The Number of the Heavens PDF Author: Tom Siegfried
Publisher: Harvard University Press
ISBN: 067497588X
Category : Science
Languages : en
Pages : 353

Book Description
The award-winning former editor of Science News shows that one of the most fascinating and controversial ideas in contemporary cosmology—the existence of multiple parallel universes—has a long and divisive history that continues to this day. We often consider the universe to encompass everything that exists, but some scientists have come to believe that the vast, expanding universe we inhabit may be just one of many. The totality of those parallel universes, still for some the stuff of science fiction, has come to be known as the multiverse. The concept of the multiverse, exotic as it may be, isn’t actually new. In The Number of the Heavens, veteran science journalist Tom Siegfried traces the history of this controversial idea from antiquity to the present.

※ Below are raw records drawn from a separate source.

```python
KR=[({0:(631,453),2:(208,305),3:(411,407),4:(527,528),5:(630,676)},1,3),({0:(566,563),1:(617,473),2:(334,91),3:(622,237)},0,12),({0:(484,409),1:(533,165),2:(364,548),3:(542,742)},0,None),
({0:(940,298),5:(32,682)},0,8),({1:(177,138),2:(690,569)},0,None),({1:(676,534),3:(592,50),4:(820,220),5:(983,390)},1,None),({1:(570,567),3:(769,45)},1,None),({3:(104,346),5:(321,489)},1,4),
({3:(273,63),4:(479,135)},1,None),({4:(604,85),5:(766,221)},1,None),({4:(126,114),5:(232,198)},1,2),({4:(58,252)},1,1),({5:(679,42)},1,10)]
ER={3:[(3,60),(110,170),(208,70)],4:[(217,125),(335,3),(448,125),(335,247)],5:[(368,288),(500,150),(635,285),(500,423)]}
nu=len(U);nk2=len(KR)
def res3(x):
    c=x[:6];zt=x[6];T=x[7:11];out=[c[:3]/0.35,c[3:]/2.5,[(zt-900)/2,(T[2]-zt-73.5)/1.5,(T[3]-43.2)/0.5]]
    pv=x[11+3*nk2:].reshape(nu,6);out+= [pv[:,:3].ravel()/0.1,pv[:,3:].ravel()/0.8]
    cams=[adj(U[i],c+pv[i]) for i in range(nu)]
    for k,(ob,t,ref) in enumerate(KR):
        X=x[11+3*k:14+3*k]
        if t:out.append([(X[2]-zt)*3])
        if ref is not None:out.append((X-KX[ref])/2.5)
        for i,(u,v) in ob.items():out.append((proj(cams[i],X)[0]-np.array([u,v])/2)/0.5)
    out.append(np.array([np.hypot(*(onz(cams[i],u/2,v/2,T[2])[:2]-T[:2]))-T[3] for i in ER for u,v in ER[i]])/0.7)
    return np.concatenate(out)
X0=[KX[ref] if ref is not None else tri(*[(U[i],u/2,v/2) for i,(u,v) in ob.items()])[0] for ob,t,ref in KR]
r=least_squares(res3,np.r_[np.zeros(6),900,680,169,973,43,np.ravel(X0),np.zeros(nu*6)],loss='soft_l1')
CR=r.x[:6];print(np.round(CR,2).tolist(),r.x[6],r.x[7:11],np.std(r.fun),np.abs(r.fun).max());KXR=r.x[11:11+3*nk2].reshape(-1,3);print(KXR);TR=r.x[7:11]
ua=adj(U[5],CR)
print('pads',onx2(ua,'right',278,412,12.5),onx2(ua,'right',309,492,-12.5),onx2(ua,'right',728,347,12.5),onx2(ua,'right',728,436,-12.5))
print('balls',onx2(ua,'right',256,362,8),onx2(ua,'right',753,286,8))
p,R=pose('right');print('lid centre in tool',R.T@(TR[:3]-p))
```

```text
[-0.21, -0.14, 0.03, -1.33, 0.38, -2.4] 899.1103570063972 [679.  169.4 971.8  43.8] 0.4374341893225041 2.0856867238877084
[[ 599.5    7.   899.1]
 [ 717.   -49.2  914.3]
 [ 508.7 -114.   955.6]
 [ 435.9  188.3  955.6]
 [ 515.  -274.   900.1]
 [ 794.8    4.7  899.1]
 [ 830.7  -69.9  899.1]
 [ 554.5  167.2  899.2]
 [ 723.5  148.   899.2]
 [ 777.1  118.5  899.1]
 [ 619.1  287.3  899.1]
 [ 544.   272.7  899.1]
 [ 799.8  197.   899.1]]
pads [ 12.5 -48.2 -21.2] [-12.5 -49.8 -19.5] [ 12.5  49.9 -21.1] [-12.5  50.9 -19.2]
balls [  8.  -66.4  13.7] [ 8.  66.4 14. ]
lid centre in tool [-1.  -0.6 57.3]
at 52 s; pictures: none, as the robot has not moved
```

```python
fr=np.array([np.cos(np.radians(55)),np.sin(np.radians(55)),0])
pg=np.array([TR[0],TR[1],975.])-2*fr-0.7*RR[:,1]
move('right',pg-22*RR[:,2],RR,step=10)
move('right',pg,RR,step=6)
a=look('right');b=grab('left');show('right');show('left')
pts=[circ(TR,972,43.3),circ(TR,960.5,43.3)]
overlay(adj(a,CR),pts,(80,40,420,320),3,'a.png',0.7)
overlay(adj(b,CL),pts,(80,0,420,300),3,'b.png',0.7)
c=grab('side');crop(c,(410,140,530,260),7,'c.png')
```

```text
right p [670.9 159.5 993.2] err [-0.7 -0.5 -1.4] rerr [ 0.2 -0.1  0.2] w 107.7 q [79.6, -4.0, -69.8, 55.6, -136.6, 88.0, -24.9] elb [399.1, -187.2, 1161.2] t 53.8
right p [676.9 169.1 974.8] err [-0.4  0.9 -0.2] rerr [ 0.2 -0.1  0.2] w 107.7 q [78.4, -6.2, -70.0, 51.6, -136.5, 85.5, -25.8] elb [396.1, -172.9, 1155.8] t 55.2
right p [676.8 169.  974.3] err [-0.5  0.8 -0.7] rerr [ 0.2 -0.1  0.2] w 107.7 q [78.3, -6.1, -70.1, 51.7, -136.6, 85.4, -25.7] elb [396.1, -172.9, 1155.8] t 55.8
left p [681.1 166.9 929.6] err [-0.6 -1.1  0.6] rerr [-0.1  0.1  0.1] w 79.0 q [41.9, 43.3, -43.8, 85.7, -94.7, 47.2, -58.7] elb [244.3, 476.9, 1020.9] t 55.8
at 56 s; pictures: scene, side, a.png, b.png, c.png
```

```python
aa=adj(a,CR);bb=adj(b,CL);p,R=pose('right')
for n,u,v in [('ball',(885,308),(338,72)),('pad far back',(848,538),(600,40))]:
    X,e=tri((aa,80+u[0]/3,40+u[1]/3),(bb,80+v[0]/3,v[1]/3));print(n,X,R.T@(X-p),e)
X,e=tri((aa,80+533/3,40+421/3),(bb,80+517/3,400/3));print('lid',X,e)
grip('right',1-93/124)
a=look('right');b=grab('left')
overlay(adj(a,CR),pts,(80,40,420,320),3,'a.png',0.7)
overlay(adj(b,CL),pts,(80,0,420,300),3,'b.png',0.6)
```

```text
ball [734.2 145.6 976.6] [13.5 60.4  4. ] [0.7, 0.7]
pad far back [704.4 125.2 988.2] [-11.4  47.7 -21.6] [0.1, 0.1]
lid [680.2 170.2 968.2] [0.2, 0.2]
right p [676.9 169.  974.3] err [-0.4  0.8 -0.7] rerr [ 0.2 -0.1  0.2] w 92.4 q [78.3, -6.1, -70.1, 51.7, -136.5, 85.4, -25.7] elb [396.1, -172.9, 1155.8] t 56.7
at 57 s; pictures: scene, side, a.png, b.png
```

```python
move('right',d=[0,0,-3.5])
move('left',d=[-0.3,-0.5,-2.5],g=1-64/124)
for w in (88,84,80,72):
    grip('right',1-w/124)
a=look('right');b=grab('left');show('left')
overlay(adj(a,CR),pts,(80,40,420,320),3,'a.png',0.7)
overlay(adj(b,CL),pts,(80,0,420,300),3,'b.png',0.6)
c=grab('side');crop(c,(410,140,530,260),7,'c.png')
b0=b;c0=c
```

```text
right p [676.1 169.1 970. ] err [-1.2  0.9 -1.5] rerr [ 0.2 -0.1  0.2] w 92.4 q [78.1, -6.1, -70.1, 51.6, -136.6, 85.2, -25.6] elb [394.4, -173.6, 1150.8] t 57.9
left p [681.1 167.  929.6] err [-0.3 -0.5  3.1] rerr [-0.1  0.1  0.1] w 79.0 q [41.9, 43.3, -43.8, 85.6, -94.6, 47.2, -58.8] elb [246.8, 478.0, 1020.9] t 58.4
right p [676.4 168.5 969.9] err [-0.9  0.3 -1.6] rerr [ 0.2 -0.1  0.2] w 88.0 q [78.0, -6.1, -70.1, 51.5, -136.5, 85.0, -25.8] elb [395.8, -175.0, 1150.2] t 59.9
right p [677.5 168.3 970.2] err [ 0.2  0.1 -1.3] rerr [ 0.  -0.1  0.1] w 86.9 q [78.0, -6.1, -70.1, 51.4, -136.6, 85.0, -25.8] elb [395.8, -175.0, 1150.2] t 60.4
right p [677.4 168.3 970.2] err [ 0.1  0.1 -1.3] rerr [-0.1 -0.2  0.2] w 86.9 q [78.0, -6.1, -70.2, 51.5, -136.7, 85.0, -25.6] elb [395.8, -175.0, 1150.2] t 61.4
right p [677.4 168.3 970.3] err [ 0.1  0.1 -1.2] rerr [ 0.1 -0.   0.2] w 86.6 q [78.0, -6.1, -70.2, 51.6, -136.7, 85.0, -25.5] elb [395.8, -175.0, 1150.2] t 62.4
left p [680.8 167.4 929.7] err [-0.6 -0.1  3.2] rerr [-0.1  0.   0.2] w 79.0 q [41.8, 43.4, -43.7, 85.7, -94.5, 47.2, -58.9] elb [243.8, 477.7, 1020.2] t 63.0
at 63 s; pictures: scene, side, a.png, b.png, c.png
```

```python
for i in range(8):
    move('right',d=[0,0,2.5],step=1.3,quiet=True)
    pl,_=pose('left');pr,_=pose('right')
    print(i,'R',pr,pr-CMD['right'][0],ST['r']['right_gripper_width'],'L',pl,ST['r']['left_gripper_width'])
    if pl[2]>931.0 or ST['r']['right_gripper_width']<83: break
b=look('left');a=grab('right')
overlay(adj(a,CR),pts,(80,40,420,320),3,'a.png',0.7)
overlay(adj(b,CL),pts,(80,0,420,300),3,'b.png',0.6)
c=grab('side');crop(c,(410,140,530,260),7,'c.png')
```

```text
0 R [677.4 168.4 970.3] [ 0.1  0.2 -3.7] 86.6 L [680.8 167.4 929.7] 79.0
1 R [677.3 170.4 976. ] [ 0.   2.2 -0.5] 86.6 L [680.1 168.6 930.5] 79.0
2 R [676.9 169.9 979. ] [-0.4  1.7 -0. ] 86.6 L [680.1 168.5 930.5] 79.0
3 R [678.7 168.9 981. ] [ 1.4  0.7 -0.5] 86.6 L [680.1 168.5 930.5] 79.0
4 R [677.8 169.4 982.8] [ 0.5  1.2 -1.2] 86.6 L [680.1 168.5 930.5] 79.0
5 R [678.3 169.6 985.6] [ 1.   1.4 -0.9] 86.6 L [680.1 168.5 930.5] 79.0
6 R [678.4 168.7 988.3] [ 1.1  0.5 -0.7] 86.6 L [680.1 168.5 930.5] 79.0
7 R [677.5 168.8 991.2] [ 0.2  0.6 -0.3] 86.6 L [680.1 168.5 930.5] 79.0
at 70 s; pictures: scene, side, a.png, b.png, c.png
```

Ancient Greek philosophers first raised the possibility of multiple universes, but Aristotle insisted on one and only one cosmos. Then in 1277 the bishop of Paris declared it heresy to teach that God could not create as many universes as he pleased, unleashing fervent philosophical debate about whether there might exist a “plurality of worlds.” As the Middle Ages gave way to the Renaissance, the philosophical debates became more scientific. René Descartes declared “the number of the heavens” to be indefinitely large, and as notions of the known universe expanded from our solar system to our galaxy, the debate about its multiplicity was repeatedly recast. In the 1980s, new theories about the big bang reignited interest in the multiverse. Today the controversy continues, as cosmologists and physicists explore the possibility of many big bangs, extra dimensions of space, and a set of branching, parallel universes. This engrossing story offers deep lessons about the nature of science and the quest to understand the universe.

God and Cosmos

God and Cosmos PDF Author: John Byl
Publisher: Banner of Truth
ISBN: 9780851518008
Category : Cosmology
Languages : en
Pages : 0

Book Description
A Christian view of time, space and the universe, emphasizing the superiority of Scripture to all other sources of knowledge and dealing helpfully with the Big Bang theory of origins, extraterrestrial intelligence, the spiritual realm, and much else.